Collaboration crucial to ensuring PGM industry’s success
Creating greater synergies between competing platinum group metal (PGM) companies might be the only way for the industry to survive the current economic downturn, diversified miner Sibanye-Stillwater COO Richard Stewart has said.
Speaking at the 2024 PGMs Industry Day, in Johannesburg, on April 10, he explained that this kind of thinking was what enabled Sibanye to enter the PGMs industry in the first place.
“When we entered into the PGMs industry about six years ago, a big part of that strategy was actually looking at contiguous assets so that we could realise synergies from putting assets together,” he explained.
Stewart noted that this kind of thinking was learned from observing the strategies employed by players in the gold industry 20 years ago.
“Numerous listed companies on the JSE didn’t survive the gold downturn in the late 1990s and early 2000s. How they got through was [by] amalgamating, through consolidating and essentially cutting overhead costs. That’s why we only see a few companies today,” he pointed out.
Stewart noted that Sibanye saw a similar opportunity in the PGMs market and that, by pulling different assets together, the company had been able to realise about R2.5-billion a year in cost savings through the synergies that were created.
“Realising those synergies fundamentally changes those prospects and, as a result, that’s why we’ve seen the move down the cost curve. Those types of strategies are what made Sibanye’s PGMs business profitable,” he explained.
Stewart said he firmly believes that this kind of thinking is what will bring rejuvenation and relief to the PGMs industry during times of economic hardship.
“It’s something that we should be considering as an industry today, around how we can better work together in certain areas, to realise the kind of synergies that the gold industry had very successfully 20 years ago. I dare say it’s something that the PGMs industry is going to have to think quite hard about in the years to come,” he said.
Stewart said, however, that consolidation would need to be approached innovatively if it was going to work.
“One of the most interesting models we’ve ever seen is what was called a pool and share agreement. Fundamentally, what happened was that two companies got together, put together a whole bunch of assets but never sold them. “They still owned their own individual assets but operated them together, and therefore shared in those synergies.
“I think that was a very smart way of being able to realise these synergies without one company having to take the classical merger and acquisition risk of who’s buying what at what point in the cycle, which is always a bit of a challenge,” Stewart said.
He encouraged other PGMs industry players to look for more of these kinds of opportunities to cross mine boundaries.
“Do we need to try and consolidate and drop overheads?

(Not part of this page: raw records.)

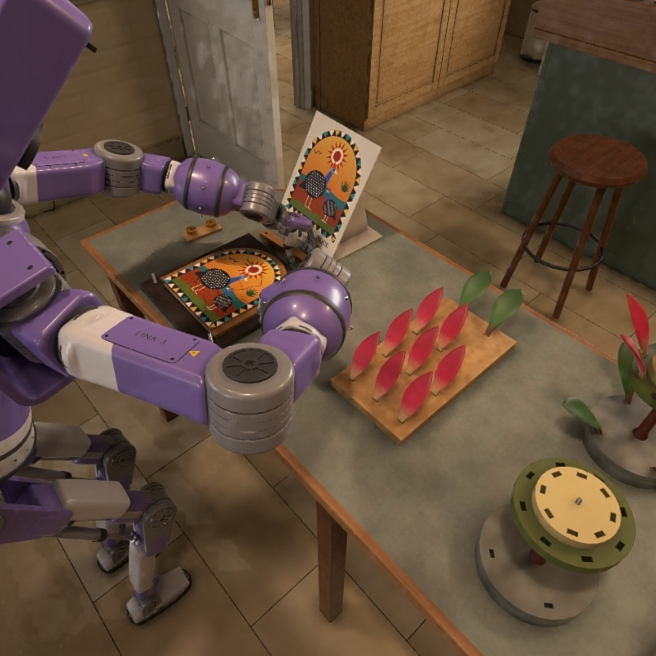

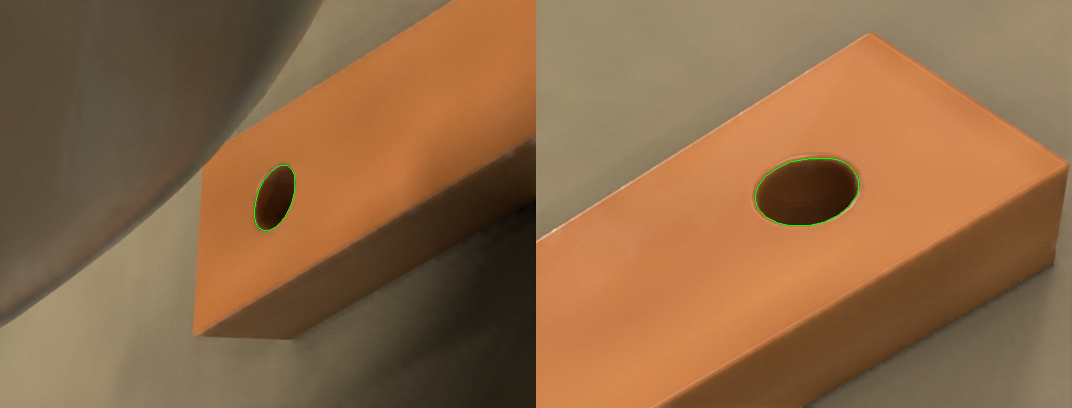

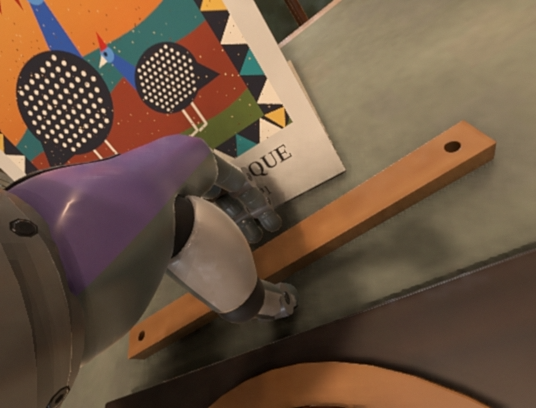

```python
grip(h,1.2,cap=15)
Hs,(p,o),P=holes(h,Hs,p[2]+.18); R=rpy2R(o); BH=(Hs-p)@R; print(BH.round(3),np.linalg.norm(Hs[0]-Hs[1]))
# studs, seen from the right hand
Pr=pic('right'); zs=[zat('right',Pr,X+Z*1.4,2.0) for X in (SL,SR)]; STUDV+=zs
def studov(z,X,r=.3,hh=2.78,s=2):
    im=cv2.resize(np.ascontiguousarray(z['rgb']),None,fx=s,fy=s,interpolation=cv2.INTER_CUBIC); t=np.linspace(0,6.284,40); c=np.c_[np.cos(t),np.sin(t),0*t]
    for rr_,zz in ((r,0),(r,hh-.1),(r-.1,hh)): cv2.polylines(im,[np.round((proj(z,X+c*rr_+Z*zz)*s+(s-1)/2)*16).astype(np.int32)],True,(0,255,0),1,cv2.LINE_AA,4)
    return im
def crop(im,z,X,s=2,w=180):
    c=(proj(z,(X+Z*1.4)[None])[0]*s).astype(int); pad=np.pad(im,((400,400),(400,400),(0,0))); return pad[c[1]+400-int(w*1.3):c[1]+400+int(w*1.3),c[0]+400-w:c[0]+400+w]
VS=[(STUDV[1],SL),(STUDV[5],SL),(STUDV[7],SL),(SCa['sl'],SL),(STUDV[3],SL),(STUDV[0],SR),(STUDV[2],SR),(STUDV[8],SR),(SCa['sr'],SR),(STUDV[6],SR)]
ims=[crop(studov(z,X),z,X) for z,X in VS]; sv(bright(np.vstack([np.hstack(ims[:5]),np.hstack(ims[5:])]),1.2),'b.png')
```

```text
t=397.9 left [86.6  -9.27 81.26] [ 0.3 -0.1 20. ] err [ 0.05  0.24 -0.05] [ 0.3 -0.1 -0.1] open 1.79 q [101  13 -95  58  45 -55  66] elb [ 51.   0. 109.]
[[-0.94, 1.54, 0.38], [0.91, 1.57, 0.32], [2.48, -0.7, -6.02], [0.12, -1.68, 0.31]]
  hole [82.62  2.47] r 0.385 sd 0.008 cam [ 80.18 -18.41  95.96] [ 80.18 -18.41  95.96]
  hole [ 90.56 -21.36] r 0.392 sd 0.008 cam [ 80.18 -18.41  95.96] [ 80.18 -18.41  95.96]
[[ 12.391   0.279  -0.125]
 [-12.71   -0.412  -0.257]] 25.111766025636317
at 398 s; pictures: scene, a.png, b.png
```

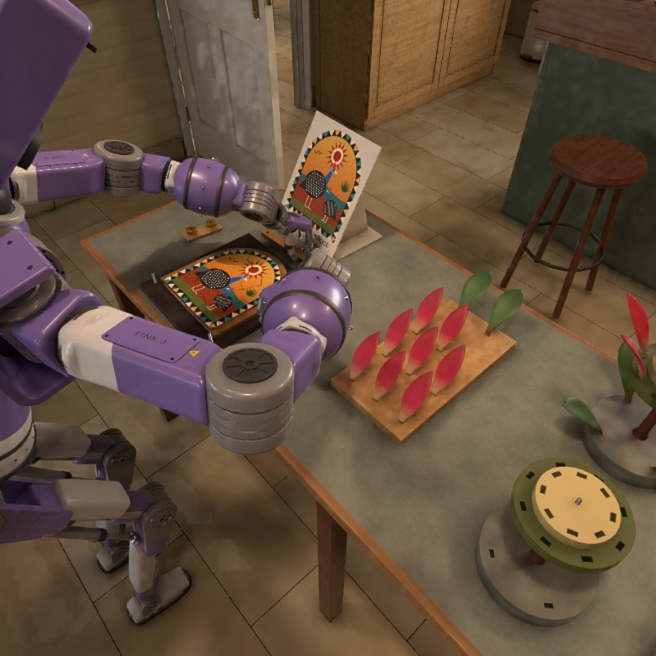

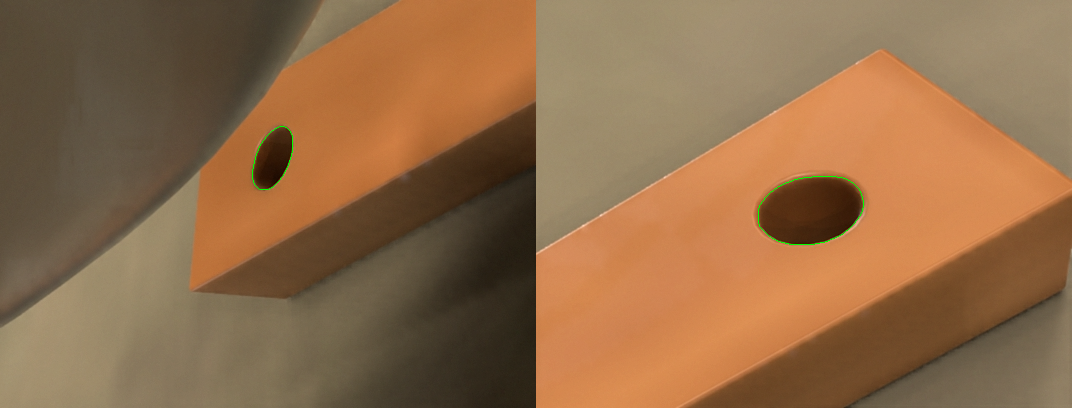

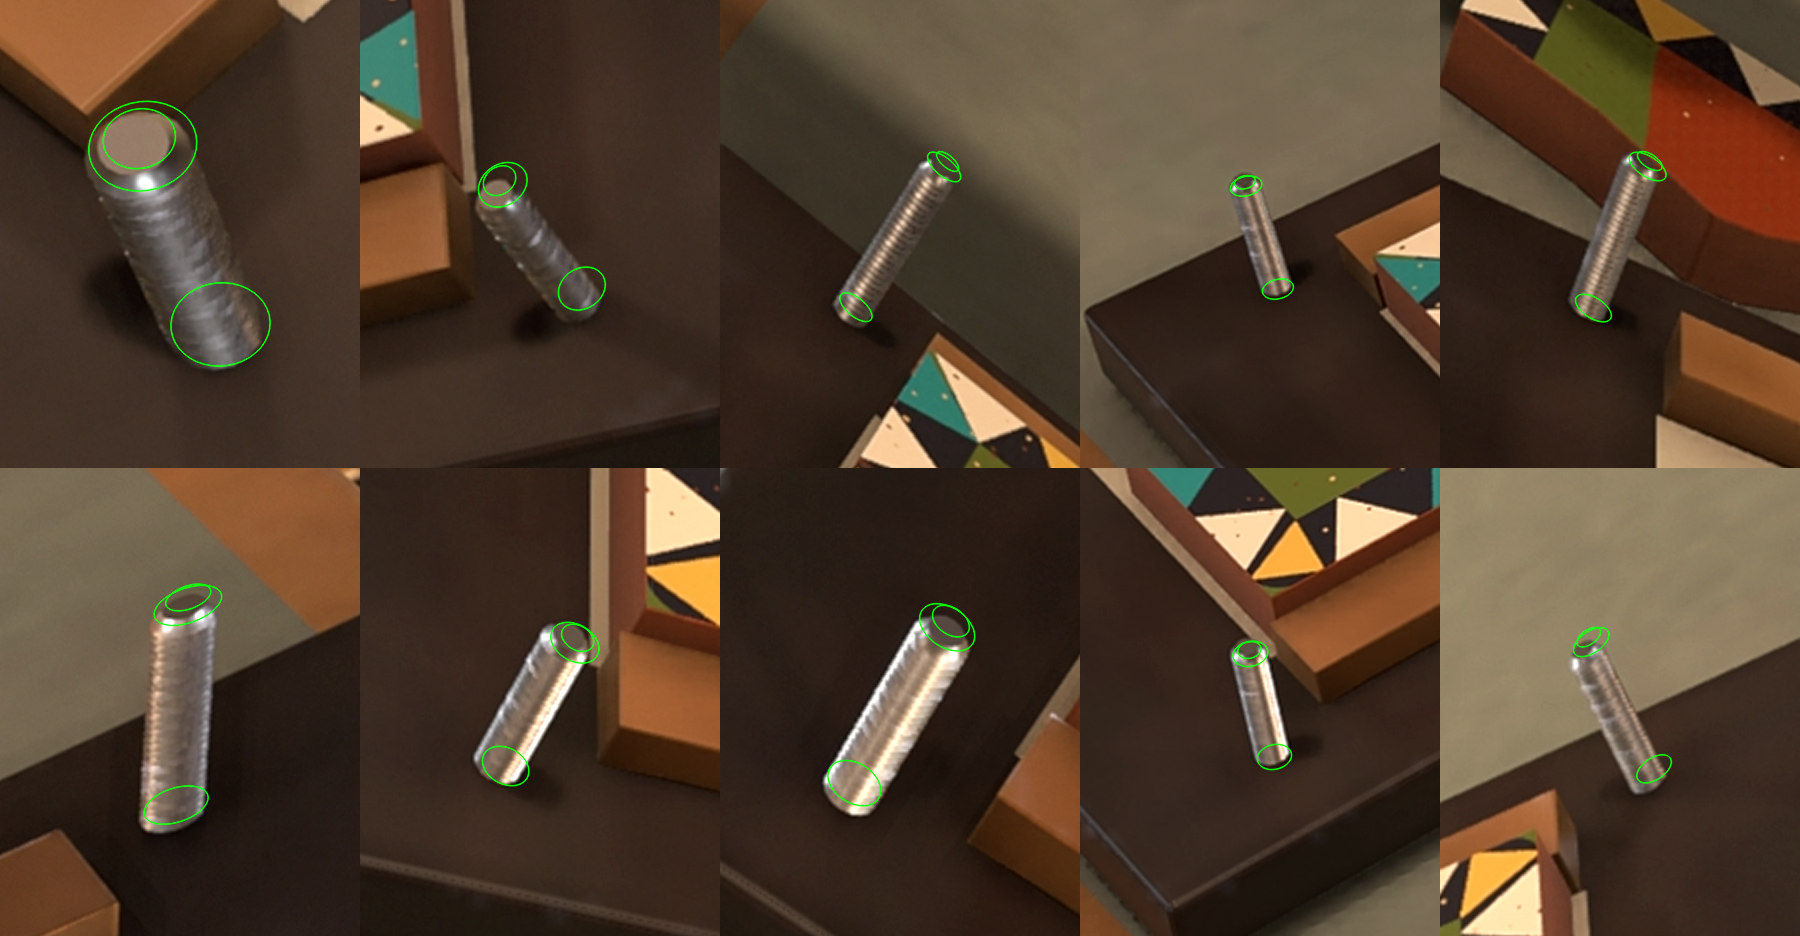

Dropping variable costs in mining is always a tricky thing because that ultimately goes to producing. It’s the overhead costs and the fixed costs that you have to remove, and that comes through realising the synergies,” he said.
Stewart said there were numerous opportunities for synergies to be found with regard to surface infrastructure, specifically processing, even though processing capacity was a highly strategic issue in the PGMs industry and was guarded closely.
“Looking at capital, future mixes and overall production, I think there are some real opportunities. If we came together, there could be value that’s created for the industry that we could share as industry players.
“That’s the kind of different thinking that’s going to be required when you get in these tough times,” Stewart said, adding that it was necessary for all industry stakeholders to come together to find solutions to optimise value.
“We have enough processing capacity in South Africa to treat what we currently produce. We’re doing it right now. Does it make more sense to spend capital on new infrastructure? Or can you share that cost with somebody who’s already got it in a smart way that makes bigger sense,” he said.
Stewart noted that there were inefficiencies within these systems based on blends, transport distances, processing techniques and other factors that stood to be optimised through creating symbiotic relationships with other players.
“[The aim is] not ultimately to buy or to control but to add more value to our companies and ultimately to all of our stakeholders. That, at the end of the day, is our purpose for existing as a business. If there’s a way we can do that smarter, without contravening any competition or antitrust law, I’d say there’s almost a responsibility on us to have that engagement,” he said.